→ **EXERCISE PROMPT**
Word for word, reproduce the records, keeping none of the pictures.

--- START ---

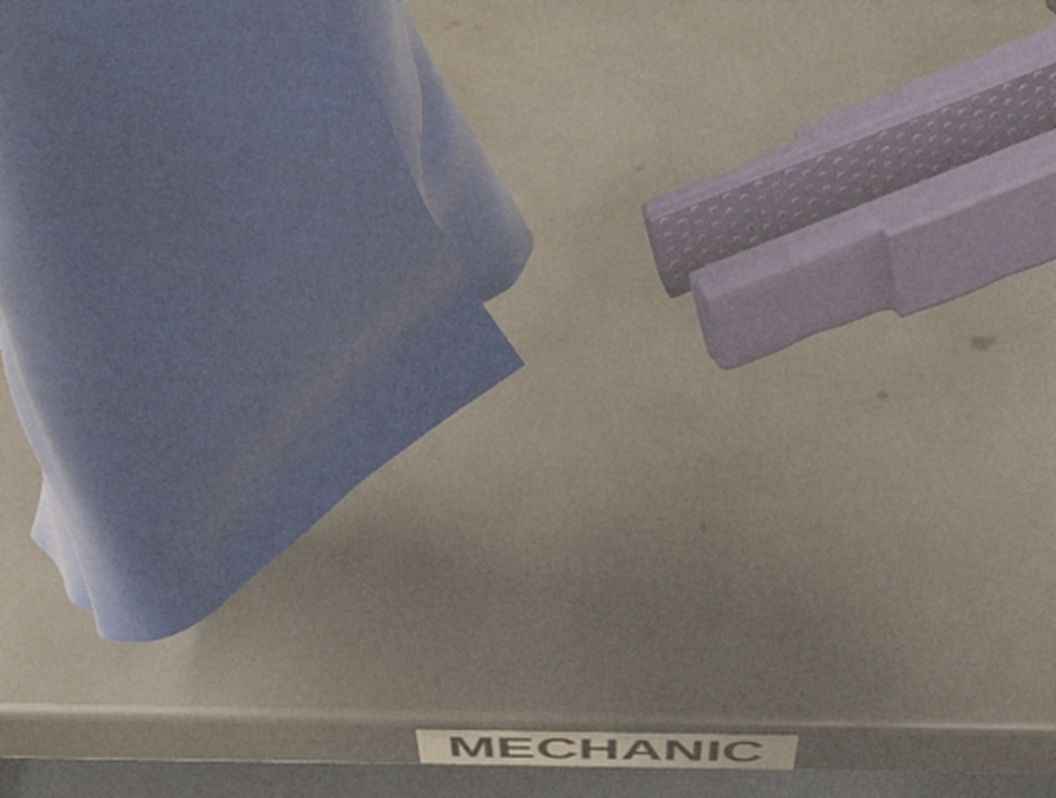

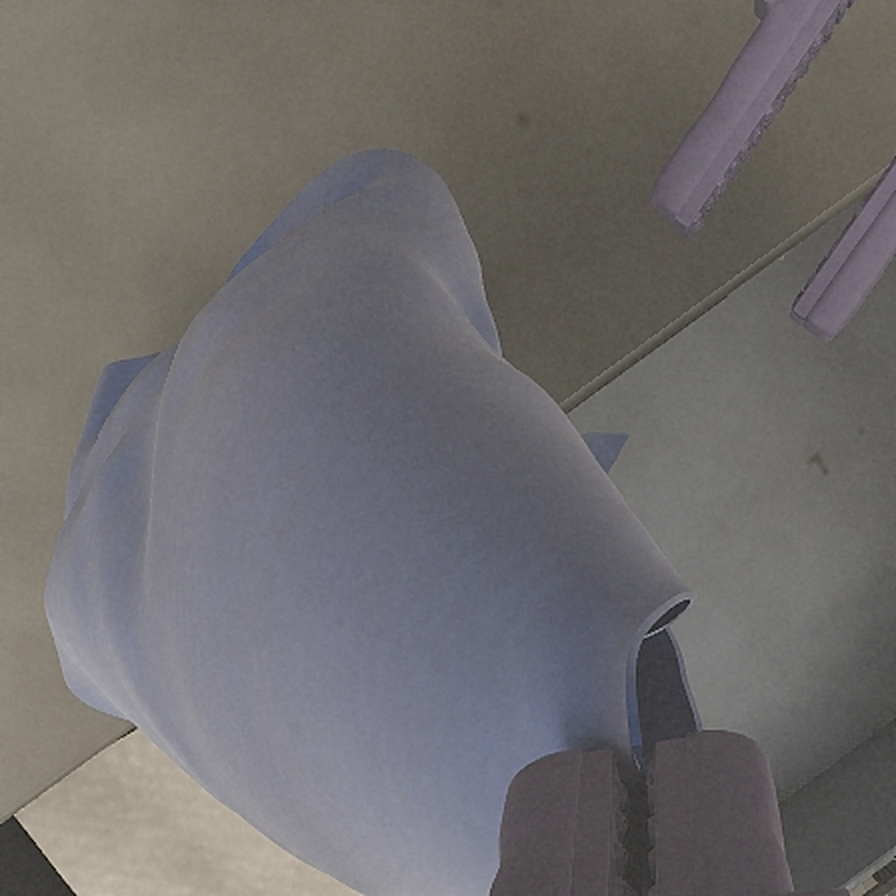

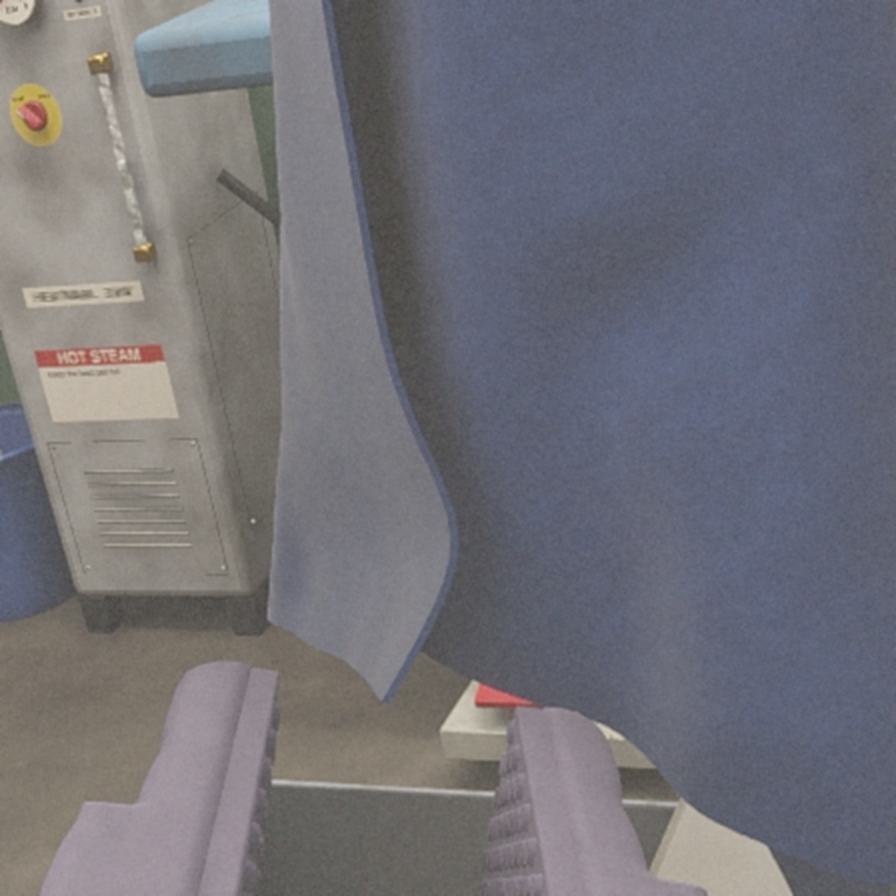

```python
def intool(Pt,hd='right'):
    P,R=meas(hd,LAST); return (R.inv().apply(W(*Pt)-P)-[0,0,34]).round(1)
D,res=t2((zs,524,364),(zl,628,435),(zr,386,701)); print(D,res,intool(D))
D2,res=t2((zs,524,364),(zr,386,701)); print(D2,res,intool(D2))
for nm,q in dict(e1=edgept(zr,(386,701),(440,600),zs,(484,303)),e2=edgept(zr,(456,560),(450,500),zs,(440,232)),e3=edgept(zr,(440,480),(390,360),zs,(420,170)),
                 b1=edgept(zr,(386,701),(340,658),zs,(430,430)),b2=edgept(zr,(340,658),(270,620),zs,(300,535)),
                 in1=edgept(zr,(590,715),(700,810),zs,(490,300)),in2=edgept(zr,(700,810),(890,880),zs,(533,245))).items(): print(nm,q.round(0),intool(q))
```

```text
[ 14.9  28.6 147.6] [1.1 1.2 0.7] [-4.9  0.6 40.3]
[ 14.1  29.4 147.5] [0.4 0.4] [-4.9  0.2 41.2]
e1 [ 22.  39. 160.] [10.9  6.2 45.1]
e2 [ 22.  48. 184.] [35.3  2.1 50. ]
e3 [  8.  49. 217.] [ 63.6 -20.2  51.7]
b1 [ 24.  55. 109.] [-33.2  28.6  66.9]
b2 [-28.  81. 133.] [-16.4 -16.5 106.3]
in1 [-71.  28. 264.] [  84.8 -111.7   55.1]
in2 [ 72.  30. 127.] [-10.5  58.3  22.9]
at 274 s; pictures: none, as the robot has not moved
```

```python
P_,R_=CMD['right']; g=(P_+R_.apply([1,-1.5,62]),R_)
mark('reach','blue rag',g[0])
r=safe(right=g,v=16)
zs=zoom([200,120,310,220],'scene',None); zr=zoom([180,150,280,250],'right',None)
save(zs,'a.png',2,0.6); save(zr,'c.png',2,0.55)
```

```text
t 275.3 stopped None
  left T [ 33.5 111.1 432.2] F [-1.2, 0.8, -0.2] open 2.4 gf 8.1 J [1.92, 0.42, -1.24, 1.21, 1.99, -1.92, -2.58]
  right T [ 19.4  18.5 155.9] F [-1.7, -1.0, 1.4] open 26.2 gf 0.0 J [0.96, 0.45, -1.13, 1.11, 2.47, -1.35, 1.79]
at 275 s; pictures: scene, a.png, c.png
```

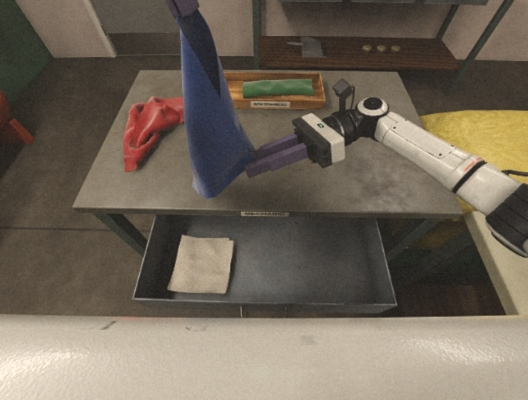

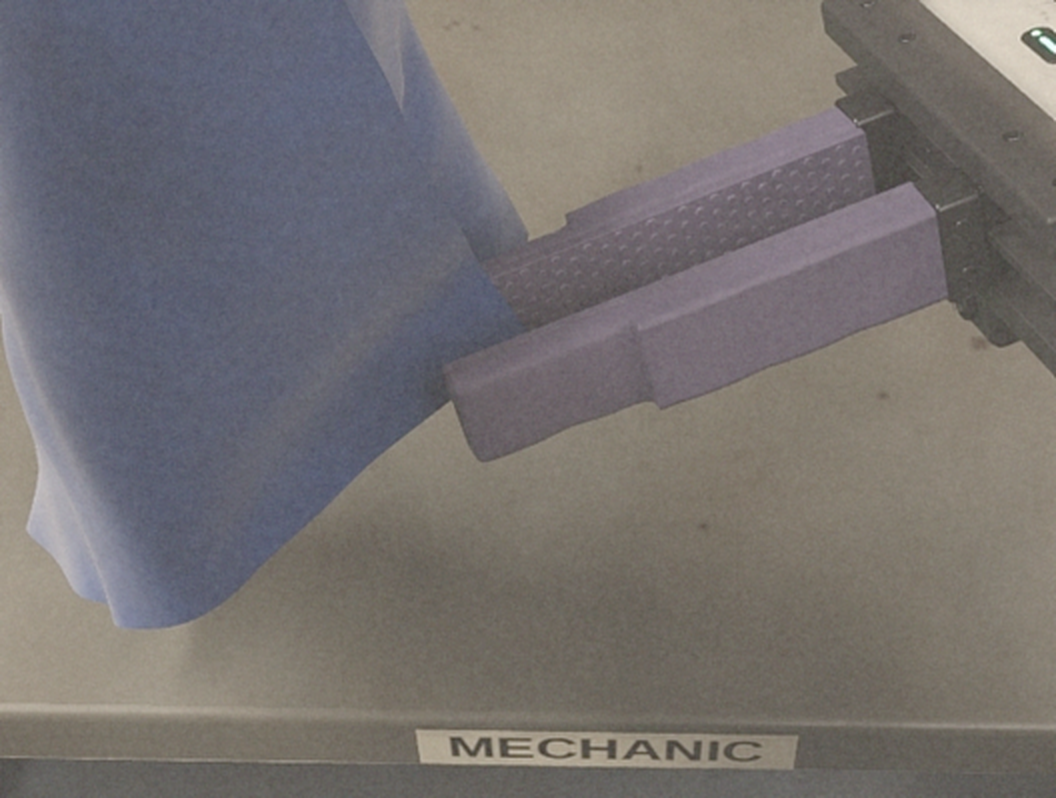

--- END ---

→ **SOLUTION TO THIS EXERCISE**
```python
def intool(Pt,hd='right'):
    P,R=meas(hd,LAST); return (R.inv().apply(W(*Pt)-P)-[0,0,34]).round(1)
D,res=t2((zs,524,364),(zl,628,435),(zr,386,701)); print(D,res,intool(D))
D2,res=t2((zs,524,364),(zr,386,701)); print(D2,res,intool(D2))
for nm,q in dict(e1=edgept(zr,(386,701),(440,600),zs,(484,303)),e2=edgept(zr,(456,560),(450,500),zs,(440,232)),e3=edgept(zr,(440,480),(390,360),zs,(420,170)),
                 b1=edgept(zr,(386,701),(340,658),zs,(430,430)),b2=edgept(zr,(340,658),(270,620),zs,(300,535)),
                 in1=edgept(zr,(590,715),(700,810),zs,(490,300)),in2=edgept(zr,(700,810),(890,880),zs,(533,245))).items(): print(nm,q.round(0),intool(q))
```

```text
[ 14.9  28.6 147.6] [1.1 1.2 0.7] [-4.9  0.6 40.3]
[ 14.1  29.4 147.5] [0.4 0.4] [-4.9  0.2 41.2]
e1 [ 22.  39. 160.] [10.9  6.2 45.1]
e2 [ 22.  48. 184.] [35.3  2.1 50. ]
e3 [  8.  49. 217.] [ 63.6 -20.2  51.7]
b1 [ 24.  55. 109.] [-33.2  28.6  66.9]
b2 [-28.  81. 133.] [-16.4 -16.5 106.3]
in1 [-71.  28. 264.] [  84.8 -111.7   55.1]
in2 [ 72.  30. 127.] [-10.5  58.3  22.9]
at 274 s; pictures: none, as the robot has not moved
```

```python
P_,R_=CMD['right']; g=(P_+R_.apply([1,-1.5,62]),R_)
mark('reach','blue rag',g[0])
r=safe(right=g,v=16)
zs=zoom([200,120,310,220],'scene',None); zr=zoom([180,150,280,250],'right',None)
save(zs,'a.png',2,0.6); save(zr,'c.png',2,0.55)
```

```text
t 275.3 stopped None
  left T [ 33.5 111.1 432.2] F [-1.2, 0.8, -0.2] open 2.4 gf 8.1 J [1.92, 0.42, -1.24, 1.21, 1.99, -1.92, -2.58]
  right T [ 19.4  18.5 155.9] F [-1.7, -1.0, 1.4] open 26.2 gf 0.0 J [0.96, 0.45, -1.13, 1.11, 2.47, -1.35, 1.79]
at 275 s; pictures: scene, a.png, c.png
```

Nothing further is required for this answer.